En relación con la pregunta de Jesús, de cuál de los dos hijos ha hecho la voluntad del padre, la respuesta de los sacerdotes y de los ancianos surge rápida: el segundo y es inmediata porque se trata de una situación familiar bien conocida y evidente, vivida por ellos mismos en su propia familia y, muy probablemente, practicada por todos ellos (y también por nosotros) en la juventud y por la inmadurez espiritual.
Su repuesta era un juicio, no sobre los dos hijos de la parábola, sino sobre ellos mismos; al responder que el segundo, ellos juzgaron sus propias conductas, porque en el pasado muchas veces habían hecho lo mismo. En esto consiste el propósito de la parábola, llevar a los oyentes a sentirse comprometidos en la historia para que, usando como criterio la propia experiencia de vida, hagan un juicio de valor, así, la respuesta que dieron se convierte en la sentencia a su misma conducta, a su incoherencia de vida y, en general, a su falta de fe.
De acuerdo con esta parábola, podemos deducir que los pecadores, los publicanos y las prostitutas son aquéllos que, inicialmente, han dicho no al Padre y luego han terminado por hacer la voluntad de Él, porque han recibido y aceptado el mensaje de Juan Bautista y de Jesús como proveniente de Dios.
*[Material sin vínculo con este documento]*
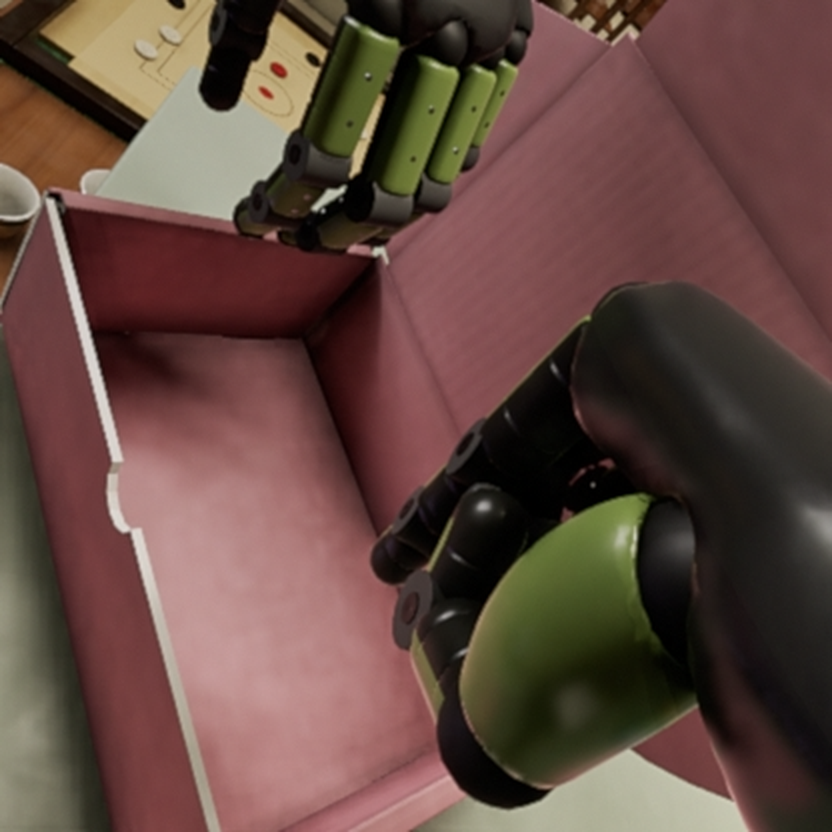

Mientras que los sacerdotes y los ancianos son aquéllos que, inicialmente, han dicho sí al Padre, pero no han hecho lo que Él quiere. O sea que, los que son considerados transgresores de la ley y condenados por esto, son en verdad los que han obedecido a Dios e intentan recorrer el camino de la justicia, mientras los que se consideran obedientes a la ley de Dios, son en verdad los que lo desobedecen.
La capacidad de reconocer la presencia activa de Dios en las personas y en las cosas de la vida no estaba, generalmente, en los sacerdotes, los ancianos, los escribas y los jefes, sino en las personas despreciadas como pecadoras e impuras. Hoy sucede lo mismo, las categorías de personas consideradas como marginadas, muchas veces, tienen una mirada más pura y atenta para percibir el camino de la justicia, que la que tienen las que viven casi todo el día en la Iglesia o forman parte de la jerarquía religiosa.
Quien cree y hace la voluntad de Dios, aunque haya pecado pero se ha convertido, entrará en el Reino de los Cielos; ser cristiano significa conocer y amar profundamente las verdades de la fe, reveladas por Cristo y enseñadas por la Iglesia; además, dar testimonio con las obras, no solo con palabras, pues una fe sin obras en una fe muerta. La fe debe ir unida a las obras de misericordia tanto materiales como espirituales, para así tener una vida con coherencia cristiana.